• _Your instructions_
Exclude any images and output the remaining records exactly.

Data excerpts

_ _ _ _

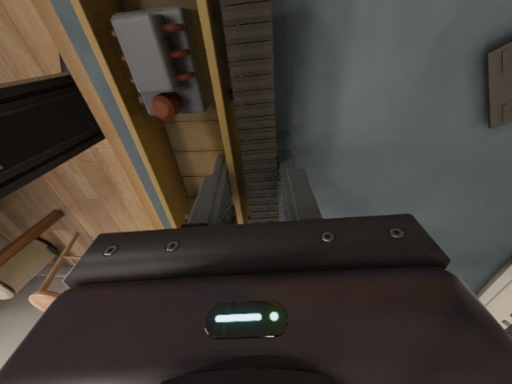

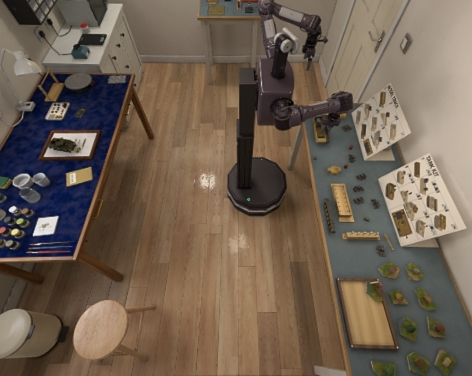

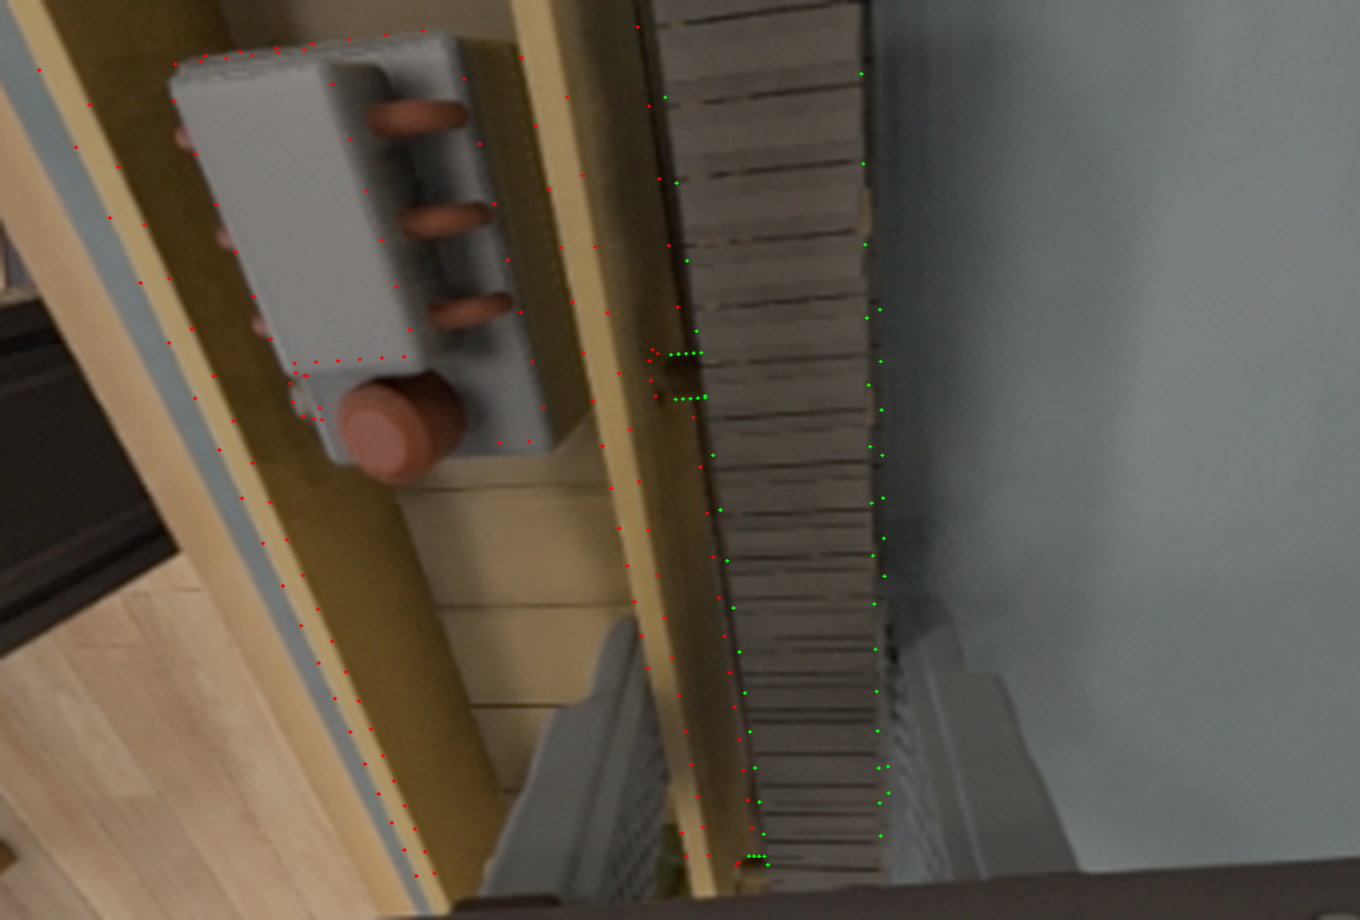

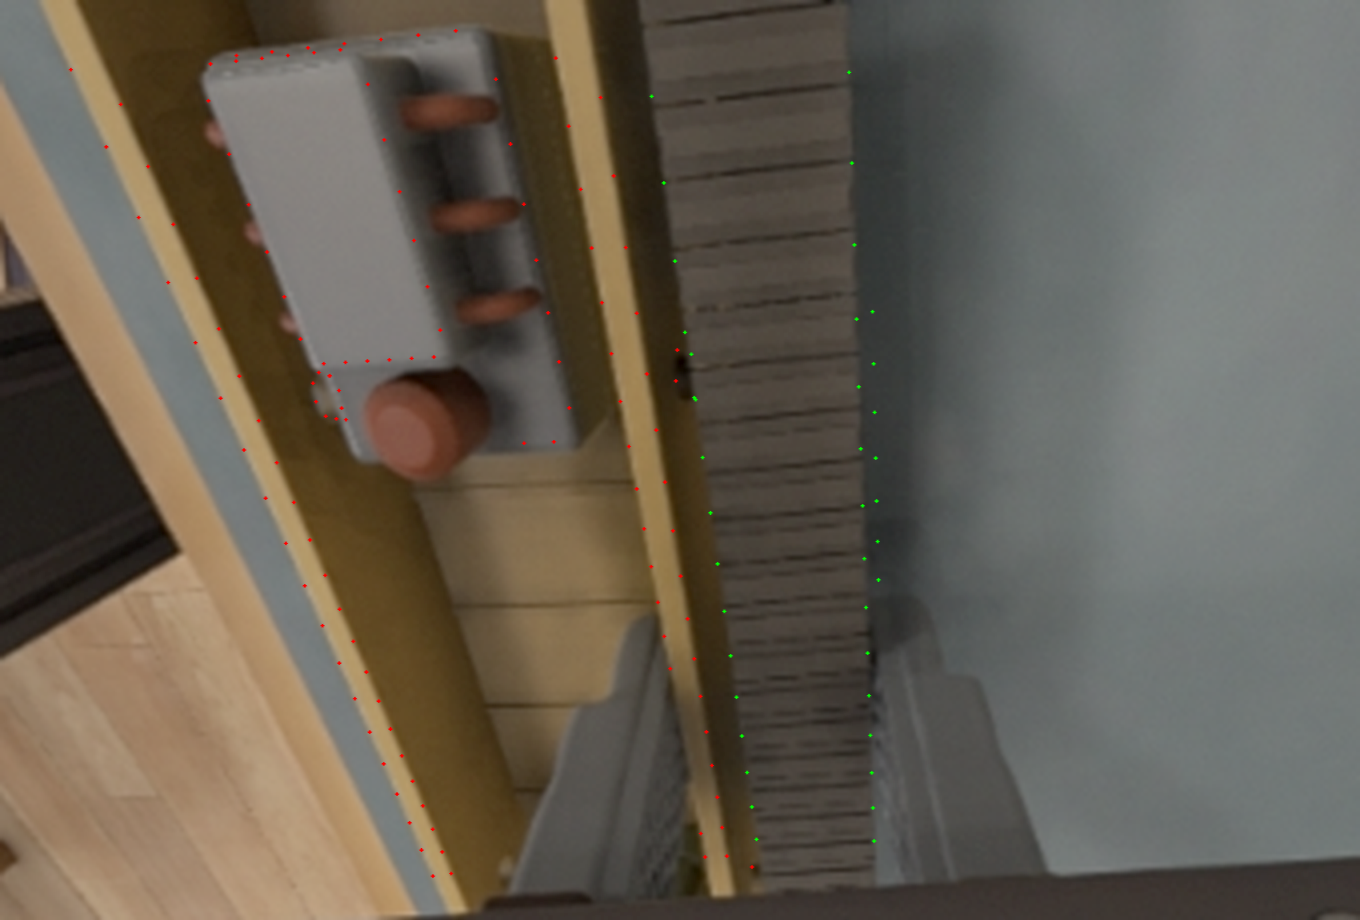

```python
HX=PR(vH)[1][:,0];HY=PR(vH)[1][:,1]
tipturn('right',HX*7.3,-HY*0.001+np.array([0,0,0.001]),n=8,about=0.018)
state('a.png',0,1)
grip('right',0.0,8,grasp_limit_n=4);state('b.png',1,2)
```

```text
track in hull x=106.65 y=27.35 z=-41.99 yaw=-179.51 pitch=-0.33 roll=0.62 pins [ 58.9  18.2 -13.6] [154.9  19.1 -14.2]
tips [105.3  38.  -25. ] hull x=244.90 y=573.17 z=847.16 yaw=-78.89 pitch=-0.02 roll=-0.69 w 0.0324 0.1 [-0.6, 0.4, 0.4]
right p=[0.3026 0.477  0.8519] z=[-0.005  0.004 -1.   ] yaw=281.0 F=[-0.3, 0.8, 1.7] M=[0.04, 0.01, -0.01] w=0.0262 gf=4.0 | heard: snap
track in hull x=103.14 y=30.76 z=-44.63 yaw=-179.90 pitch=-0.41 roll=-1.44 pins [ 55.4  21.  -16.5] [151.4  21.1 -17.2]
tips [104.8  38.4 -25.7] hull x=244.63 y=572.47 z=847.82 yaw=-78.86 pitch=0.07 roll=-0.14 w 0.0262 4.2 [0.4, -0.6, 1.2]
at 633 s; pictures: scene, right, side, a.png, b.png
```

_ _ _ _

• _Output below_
```python
HX=PR(vH)[1][:,0];HY=PR(vH)[1][:,1]
tipturn('right',HX*7.3,-HY*0.001+np.array([0,0,0.001]),n=8,about=0.018)
state('a.png',0,1)
grip('right',0.0,8,grasp_limit_n=4);state('b.png',1,2)
```

```text
track in hull x=106.65 y=27.35 z=-41.99 yaw=-179.51 pitch=-0.33 roll=0.62 pins [ 58.9  18.2 -13.6] [154.9  19.1 -14.2]
tips [105.3  38.  -25. ] hull x=244.90 y=573.17 z=847.16 yaw=-78.89 pitch=-0.02 roll=-0.69 w 0.0324 0.1 [-0.6, 0.4, 0.4]
right p=[0.3026 0.477  0.8519] z=[-0.005  0.004 -1.   ] yaw=281.0 F=[-0.3, 0.8, 1.7] M=[0.04, 0.01, -0.01] w=0.0262 gf=4.0 | heard: snap
track in hull x=103.14 y=30.76 z=-44.63 yaw=-179.90 pitch=-0.41 roll=-1.44 pins [ 55.4  21.  -16.5] [151.4  21.1 -17.2]
tips [104.8  38.4 -25.7] hull x=244.63 y=572.47 z=847.82 yaw=-78.86 pitch=0.07 roll=-0.14 w 0.0262 4.2 [0.4, -0.6, 1.2]
at 633 s; pictures: scene, right, side, a.png, b.png
```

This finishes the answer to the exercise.